Reste que Cyril Tetuanui, « premier magistrat de la commune », a rappelé le procureur a signé le document certifiant la réalisation des travaux.
« Vraisemblablement, il ne vérifie rien dans sa mairie (…) Je l’ai entendu se défausser sur son directeur des services techniques (…) Il est clair que le maire a trompé la collectivité de Polynésie française pour se faire remettre des fonds avec la production d’un certain nombre de pièces insincères. Et monsieur apparait comme récidiviste (…) Il aurait dû redoubler d’efforts pour avoir un comportement exemplaire dans la gestion des deniers publics », a martelé le magistrat avant de requérir 3 ans de prison dont un ferme, une amende de 1,5 million de francs, 5 ans d’inéligibilité et l’interdiction définitive d’exercer une fonction publique.
Des réquisitions qui ont « effaré » l’avocat de l’édile, Me Robin Quinquis. Le conseil a plaidé les délais de prescription pour une grande partie des accusations. Pour le reste, il a estimé que le service technique de la mairie était responsable de la situation et que son client avait signé « négligemment » le certificat de fin de travaux. « Dans ce dossier, il n’y a aucun enrichissement personnel. Monsieur Tetuanui n’a rien gagné », a-t-il conclu en demandant la relaxe.
Harcèlement moral
La journée n’était pas pour autant finie. Dans la foulée, l’élu a comparu pour harcèlement moral sur le directeur des services techniques. Car depuis l’affaire précédente, l’homme a été mis au placard et s’est vu confier des tâches subalternes. A la pépinière communale ou comme accompagnateur dans les transports scolaires.
« C’était la deuxième fois que j’étais en garde à vue. C’est un peu trop. C’est pour ça. Il n’y a plus de confiance. A chaque fois je me retrouve devant le tribunal à cause du travail qu’ils ont fait. C’est pour ça que je l’ai éloigné », s’est justifié Cyril Tetuanui qui suspecte aussi l’intéressé d’être à l’origine des courriers anonymes.
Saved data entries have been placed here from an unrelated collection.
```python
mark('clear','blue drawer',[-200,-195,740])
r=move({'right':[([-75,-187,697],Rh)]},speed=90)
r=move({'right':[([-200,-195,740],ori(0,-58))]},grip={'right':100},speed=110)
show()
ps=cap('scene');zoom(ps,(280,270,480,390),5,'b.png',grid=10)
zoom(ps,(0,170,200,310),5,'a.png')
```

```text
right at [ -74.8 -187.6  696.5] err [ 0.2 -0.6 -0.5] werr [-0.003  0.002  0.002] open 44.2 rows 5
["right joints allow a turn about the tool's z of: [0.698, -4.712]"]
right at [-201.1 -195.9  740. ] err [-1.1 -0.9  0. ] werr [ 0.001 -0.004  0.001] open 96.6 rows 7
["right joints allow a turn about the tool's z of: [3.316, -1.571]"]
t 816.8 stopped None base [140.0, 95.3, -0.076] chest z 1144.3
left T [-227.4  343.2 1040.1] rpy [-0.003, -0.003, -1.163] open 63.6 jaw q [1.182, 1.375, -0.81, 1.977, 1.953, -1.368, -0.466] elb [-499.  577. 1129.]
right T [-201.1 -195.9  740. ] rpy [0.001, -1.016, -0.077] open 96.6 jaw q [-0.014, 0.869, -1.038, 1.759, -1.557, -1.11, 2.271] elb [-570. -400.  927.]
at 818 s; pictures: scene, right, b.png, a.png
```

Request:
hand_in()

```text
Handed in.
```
Le procureur a, lui, considéré que l’édile avait voulu « clouer au pilori » le fonctionnaire sans respecter les « procédures disciplinaires ». Il a requis 6 mois de prison, 300 000 francs d’amende et 5 années d’inéligibilité.
Enfin, le maire de Tumaraa a dû répondre de l’utilisation pour son propre usage et celui d’administrés qui le louaient, d’un bateau municipal destiné au secours en mer. Un navire qui servait de temps à autre pour des mariages, des funérailles ou des évènements sportifs. Il s’agissait d’une demande des administrés a expliqué Cyril Tetuanui, ajoutant que les interventions de secours en mer étaient rarissimes.
Pour le procureur, cette mise à disposition du bateau a pourtant entravé « le principe de continuité des services publics » et suscité une « perte de confiance des citoyens ». Il a demandé une peine d’interdiction de toute fonction publique pendant 5 ans, 5 années d’inéligibilité, et 300 000 francs d’amende.
« Je laisse la justice faire son travail, mais j’ai servi ma population. Je n’ai pas détourné quoi que ce soit », a lancé Cyril Tetuanui à l’issue de l’audience. Le tribunal correctionnel rendra l’ensemble de ses décisions le 13 février.